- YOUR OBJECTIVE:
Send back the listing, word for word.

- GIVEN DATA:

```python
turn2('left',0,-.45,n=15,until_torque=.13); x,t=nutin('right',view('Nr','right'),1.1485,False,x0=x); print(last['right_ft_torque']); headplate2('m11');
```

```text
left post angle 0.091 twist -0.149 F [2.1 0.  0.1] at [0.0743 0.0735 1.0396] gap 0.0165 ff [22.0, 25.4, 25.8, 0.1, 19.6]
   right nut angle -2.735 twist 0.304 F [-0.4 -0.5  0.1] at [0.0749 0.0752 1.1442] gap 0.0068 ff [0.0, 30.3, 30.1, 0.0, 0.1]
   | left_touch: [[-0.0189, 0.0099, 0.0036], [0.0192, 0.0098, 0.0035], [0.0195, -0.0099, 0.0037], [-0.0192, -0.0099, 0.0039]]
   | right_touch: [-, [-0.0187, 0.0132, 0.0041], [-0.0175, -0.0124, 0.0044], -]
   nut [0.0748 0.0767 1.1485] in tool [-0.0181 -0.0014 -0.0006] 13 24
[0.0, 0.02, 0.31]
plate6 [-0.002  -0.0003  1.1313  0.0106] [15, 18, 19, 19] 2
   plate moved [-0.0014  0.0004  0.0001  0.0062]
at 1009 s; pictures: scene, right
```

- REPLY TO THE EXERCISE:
```python
turn2('left',0,-.45,n=15,until_torque=.13); x,t=nutin('right',view('Nr','right'),1.1485,False,x0=x); print(last['right_ft_torque']); headplate2('m11');
```

```text
left post angle 0.091 twist -0.149 F [2.1 0.  0.1] at [0.0743 0.0735 1.0396] gap 0.0165 ff [22.0, 25.4, 25.8, 0.1, 19.6]
   right nut angle -2.735 twist 0.304 F [-0.4 -0.5  0.1] at [0.0749 0.0752 1.1442] gap 0.0068 ff [0.0, 30.3, 30.1, 0.0, 0.1]
   | left_touch: [[-0.0189, 0.0099, 0.0036], [0.0192, 0.0098, 0.0035], [0.0195, -0.0099, 0.0037], [-0.0192, -0.0099, 0.0039]]
   | right_touch: [-, [-0.0187, 0.0132, 0.0041], [-0.0175, -0.0124, 0.0044], -]
   nut [0.0748 0.0767 1.1485] in tool [-0.0181 -0.0014 -0.0006] 13 24
[0.0, 0.02, 0.31]
plate6 [-0.002  -0.0003  1.1313  0.0106] [15, 18, 19, 19] 2
   plate moved [-0.0014  0.0004  0.0001  0.0062]
at 1009 s; pictures: scene, right
```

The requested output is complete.